Highlighting India’s greater inefficiency in energy use, the data indicate that within 15 years India’s contribution to global oil demand growth will overtake China’s. India’s share of actual global oil demand will also peak near 17-18 per cent, similar to China’s.

The report makes the point that the emergence of the BRICK economies has already had an impact on global commodity markets, namely the impact of China. The huge price run-up in most industrial commodities is attributed to strong Chinese demand.

Speaking in fractions of the total economy is both impressive (the relative evolution of various countries appears starkly – some growing and some "declining") and misleading (the total is always 100%, which gives the impression of a stable market, even though we all know that even "declining countries" are still growing and so is their oil consumption). It would make more sense to talk in absolute volumes with regards to oil.

Thankfully, this is what this new article about China and India in the Financial Times (behind subscription wall) provides, and it gives a pretty grim picture:

The race by Asia’s two emerging economic giants to secure fuel has begun in earnest.

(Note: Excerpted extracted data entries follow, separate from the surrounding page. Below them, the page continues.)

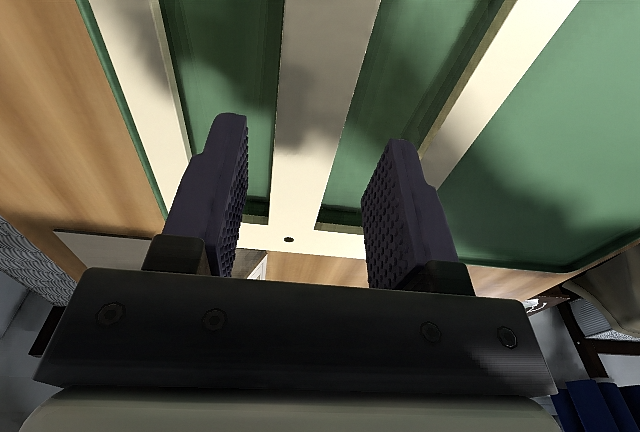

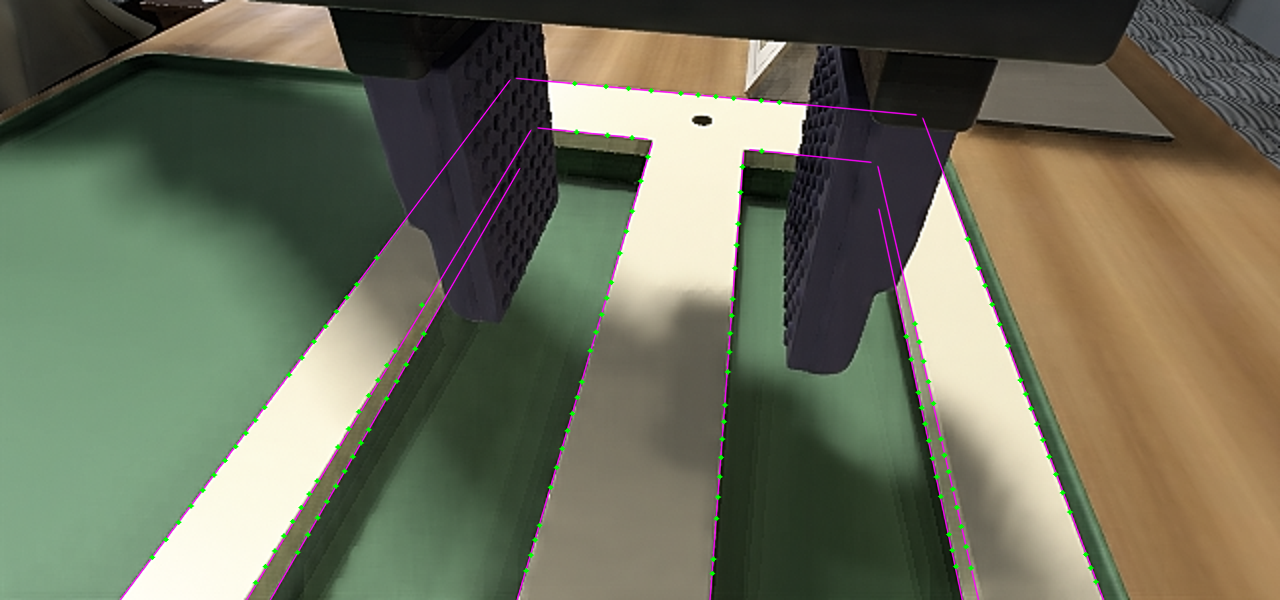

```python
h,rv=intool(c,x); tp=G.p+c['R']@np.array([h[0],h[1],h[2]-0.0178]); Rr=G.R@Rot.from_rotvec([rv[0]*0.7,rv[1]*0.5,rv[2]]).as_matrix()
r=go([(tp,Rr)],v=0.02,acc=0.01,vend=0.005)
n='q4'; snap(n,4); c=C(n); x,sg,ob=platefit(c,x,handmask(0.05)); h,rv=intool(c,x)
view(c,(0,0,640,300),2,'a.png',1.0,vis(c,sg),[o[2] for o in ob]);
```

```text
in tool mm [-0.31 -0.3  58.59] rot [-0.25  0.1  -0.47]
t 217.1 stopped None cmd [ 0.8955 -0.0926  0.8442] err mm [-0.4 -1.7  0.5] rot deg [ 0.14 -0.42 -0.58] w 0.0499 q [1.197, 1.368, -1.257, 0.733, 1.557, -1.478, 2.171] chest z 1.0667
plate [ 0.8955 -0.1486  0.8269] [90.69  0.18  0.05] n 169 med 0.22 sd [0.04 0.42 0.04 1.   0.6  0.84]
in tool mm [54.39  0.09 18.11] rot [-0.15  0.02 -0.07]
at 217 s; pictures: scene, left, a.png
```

With world energy supplies already tight, the question is not whether the rising demand from India and China will bring them into commercial competition with each other and with other big importers such as the US and Japan: that is already happening. The question is whether it will lead to diplomatic tension and ultimately increase the risk of military conflict in the Asia-Pacific region.

Why? Quite simple:


Ic_oil_demand


Ic_oil_dependency

Chines and Indian oil demand is expected to grow from respectively 7mb/d and 4mb/d today to 13mb/d and 7mb/d in 2030, an increase, for these two countries alone, of 9mb/d which happens to be the current production of Saudi Arabia or Russia, the current 2 top producers. Get this – we need a new Saudi Arabia, or a new Russia, just to accommodate the  expected increased consumption of these two countries, without taking into account the demand growth of the rest of the world – and the requirement to renew the current production capacities as they decline.

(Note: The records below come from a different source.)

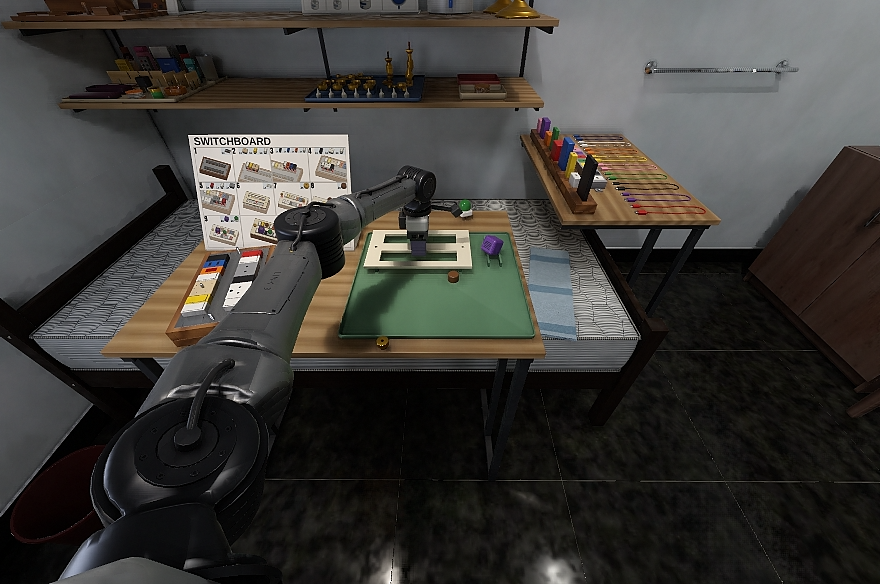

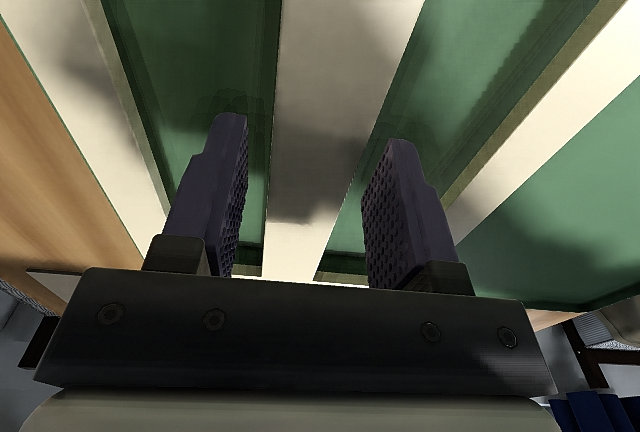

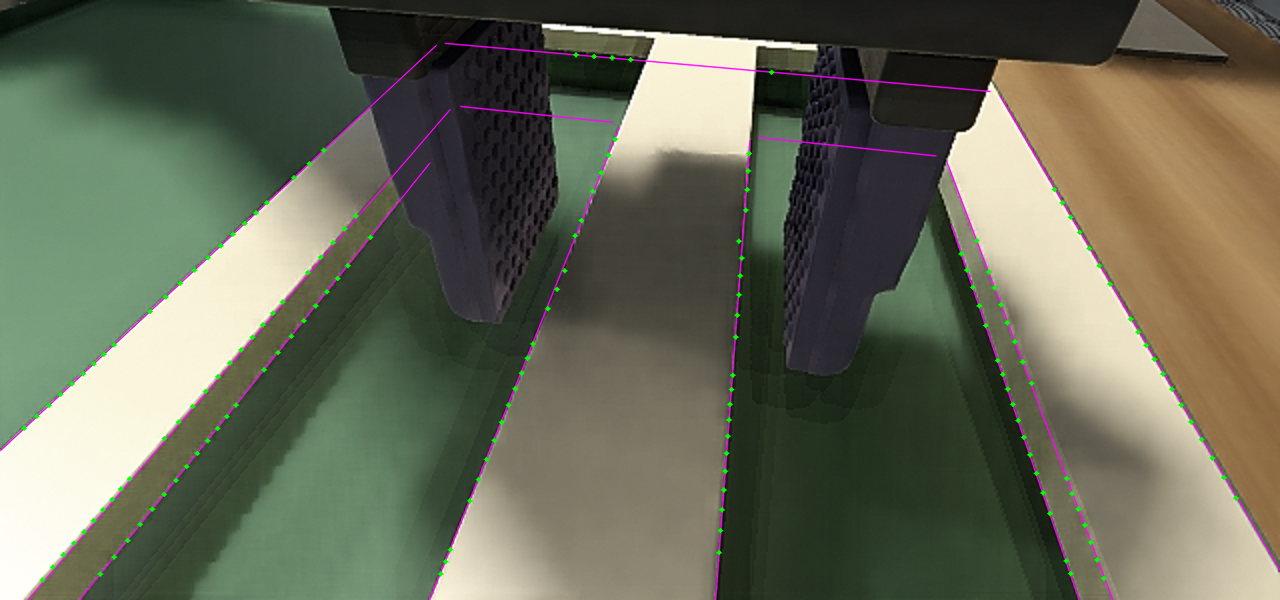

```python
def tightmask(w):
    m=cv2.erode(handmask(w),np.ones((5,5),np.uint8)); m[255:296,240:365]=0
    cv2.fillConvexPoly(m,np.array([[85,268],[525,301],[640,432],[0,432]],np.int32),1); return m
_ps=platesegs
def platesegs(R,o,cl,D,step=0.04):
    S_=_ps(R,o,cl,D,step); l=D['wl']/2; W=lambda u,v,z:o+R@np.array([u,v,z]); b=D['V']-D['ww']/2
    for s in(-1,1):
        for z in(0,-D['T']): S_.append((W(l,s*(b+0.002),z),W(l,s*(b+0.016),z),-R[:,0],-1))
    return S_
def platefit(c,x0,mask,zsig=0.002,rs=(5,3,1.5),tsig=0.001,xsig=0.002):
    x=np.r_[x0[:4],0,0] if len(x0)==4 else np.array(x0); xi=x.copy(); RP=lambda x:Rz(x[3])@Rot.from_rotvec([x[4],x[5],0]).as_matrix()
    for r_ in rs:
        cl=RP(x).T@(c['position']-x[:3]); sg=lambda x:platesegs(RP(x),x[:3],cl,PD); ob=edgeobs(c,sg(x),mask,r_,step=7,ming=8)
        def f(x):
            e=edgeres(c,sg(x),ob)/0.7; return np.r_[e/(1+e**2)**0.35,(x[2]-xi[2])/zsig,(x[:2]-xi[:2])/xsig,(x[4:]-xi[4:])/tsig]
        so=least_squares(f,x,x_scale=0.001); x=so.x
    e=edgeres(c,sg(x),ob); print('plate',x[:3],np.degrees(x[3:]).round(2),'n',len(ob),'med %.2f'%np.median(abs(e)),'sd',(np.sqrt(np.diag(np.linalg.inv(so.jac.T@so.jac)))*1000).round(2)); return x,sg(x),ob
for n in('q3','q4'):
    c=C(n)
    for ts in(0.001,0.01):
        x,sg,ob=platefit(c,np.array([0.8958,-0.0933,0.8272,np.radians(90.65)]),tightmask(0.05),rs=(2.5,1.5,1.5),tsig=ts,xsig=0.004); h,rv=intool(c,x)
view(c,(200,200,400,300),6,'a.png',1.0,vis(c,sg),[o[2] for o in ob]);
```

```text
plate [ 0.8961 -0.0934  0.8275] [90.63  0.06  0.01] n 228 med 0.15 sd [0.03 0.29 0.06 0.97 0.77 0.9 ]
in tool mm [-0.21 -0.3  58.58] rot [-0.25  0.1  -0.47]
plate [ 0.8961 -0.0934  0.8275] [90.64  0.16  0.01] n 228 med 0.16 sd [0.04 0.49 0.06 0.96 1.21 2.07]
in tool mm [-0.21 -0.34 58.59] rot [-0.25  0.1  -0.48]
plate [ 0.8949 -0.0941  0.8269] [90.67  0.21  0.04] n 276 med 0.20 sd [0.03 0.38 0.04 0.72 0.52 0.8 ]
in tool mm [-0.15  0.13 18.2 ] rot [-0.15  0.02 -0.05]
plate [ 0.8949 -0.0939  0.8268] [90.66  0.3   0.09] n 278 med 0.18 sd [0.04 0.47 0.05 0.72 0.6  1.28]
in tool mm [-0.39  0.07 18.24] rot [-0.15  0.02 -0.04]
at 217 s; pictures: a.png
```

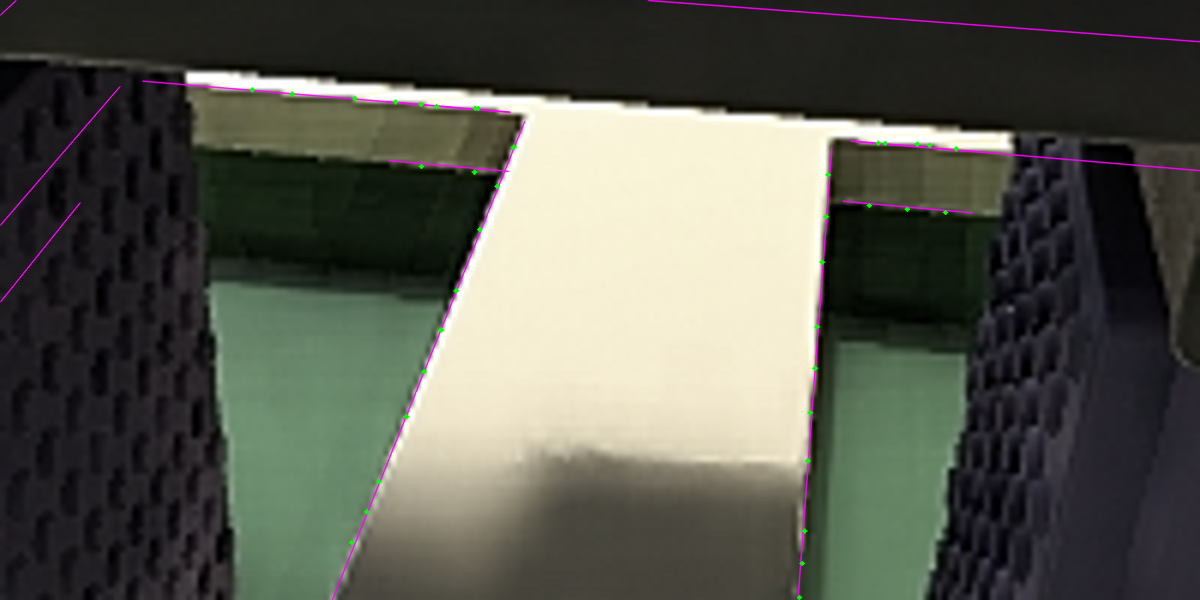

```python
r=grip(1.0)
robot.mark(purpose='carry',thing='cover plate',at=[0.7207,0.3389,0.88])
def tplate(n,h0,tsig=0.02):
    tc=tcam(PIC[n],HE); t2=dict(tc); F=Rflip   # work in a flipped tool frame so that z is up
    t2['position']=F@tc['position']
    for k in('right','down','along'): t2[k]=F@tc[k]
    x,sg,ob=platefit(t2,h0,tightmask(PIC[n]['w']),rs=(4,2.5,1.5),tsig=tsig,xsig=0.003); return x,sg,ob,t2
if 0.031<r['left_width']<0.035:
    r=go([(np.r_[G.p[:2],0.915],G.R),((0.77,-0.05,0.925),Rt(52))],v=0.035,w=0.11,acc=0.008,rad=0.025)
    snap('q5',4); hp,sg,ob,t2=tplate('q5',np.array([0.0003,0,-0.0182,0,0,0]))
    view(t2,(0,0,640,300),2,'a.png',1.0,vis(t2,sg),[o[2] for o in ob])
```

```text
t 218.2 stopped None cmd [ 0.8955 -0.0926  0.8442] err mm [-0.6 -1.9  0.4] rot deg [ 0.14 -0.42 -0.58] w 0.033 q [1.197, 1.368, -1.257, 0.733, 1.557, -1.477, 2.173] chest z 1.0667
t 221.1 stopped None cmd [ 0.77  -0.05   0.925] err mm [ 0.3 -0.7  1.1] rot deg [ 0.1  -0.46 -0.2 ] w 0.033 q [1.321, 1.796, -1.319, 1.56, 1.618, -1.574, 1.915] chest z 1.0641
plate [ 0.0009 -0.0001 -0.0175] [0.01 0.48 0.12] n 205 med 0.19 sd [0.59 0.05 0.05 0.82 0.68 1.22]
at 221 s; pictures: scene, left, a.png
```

Guess what? The Indians and Chinese are perfectly aware of this, and are engaging in a massive effort to access oil reserves – and to build up their military:

The main evidence of concern is that Beijing, nervous about the possible use of US and Indian naval power to control oil supplies from the Middle East in the event of conflict, is rapidly strengthening its own navy. "The Chinese are building up a capability to defend those sea lanes," says Gary Samore, director of studies at the London-based International Institute for Strategic Studies. "There is a naval rivalry building up in south-east Asia and the Indian Ocean."

(…)

In Mapping the Global Future, an assessment of the world’s prospects in 2020, the US government’s National Intelligence Council says China is expected to boost its energy consumption by 150 per cent and India by nearly 100 per cent if they maintain steady growth. "The single most important factor affecting the demand for energy will be global economic growth, particularly that of China and India," says the report, released in December.

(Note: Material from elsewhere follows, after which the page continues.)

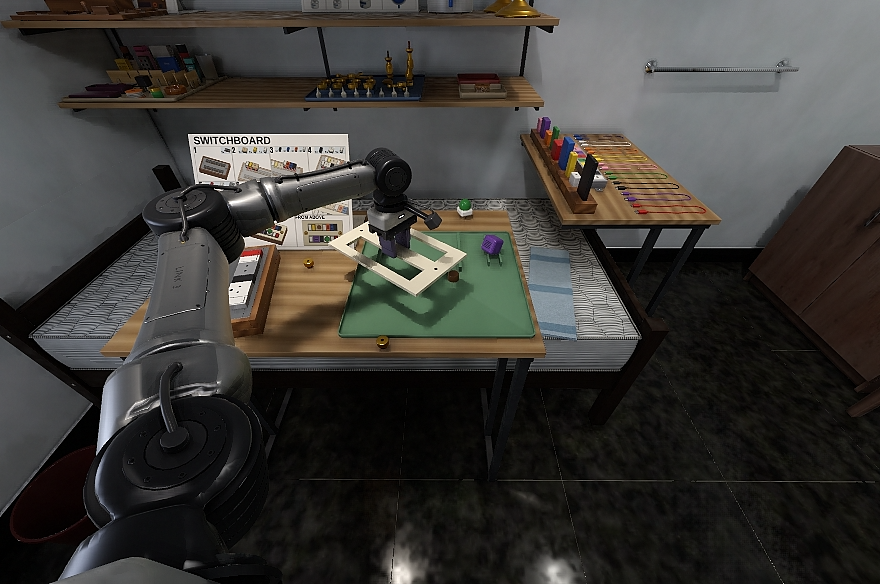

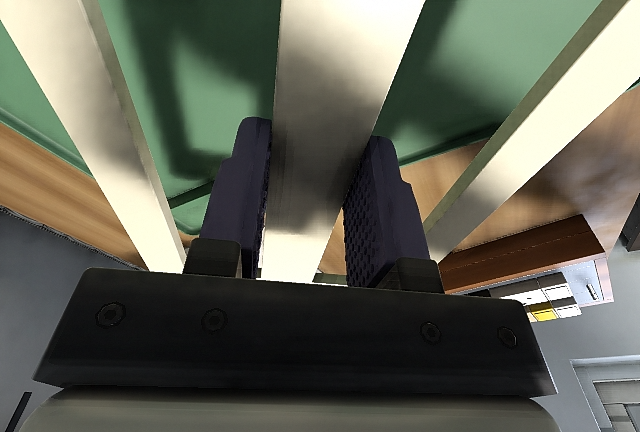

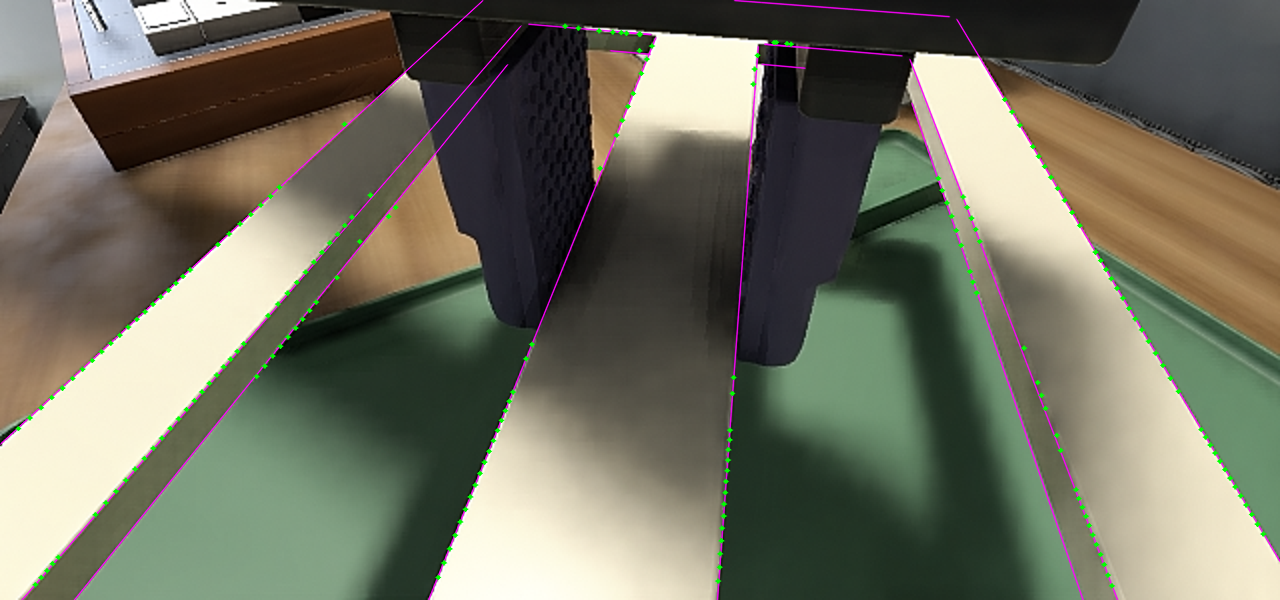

Both countries lack domestic resources and need to ensure access to imports. "The need for energy will be a major factor in shaping their foreign and defense policies, including expanding naval power," says the intelligence report, adding that this is likely to prompt China to be more "activist" in the Middle East, Africa, Latin America and Eurasia.

And of course, meanwhile, other countries are not remaining idle:

Last year the UK for the first time became a net gas importer, as a result of which there is a lot of interest in pipeline and LNG deals in the UK and Europe," says Anna Howell, a Hong Kong-based consultant for Herbert Smith, the international law firm. "That is exactly what we’re already seeing here in India and China."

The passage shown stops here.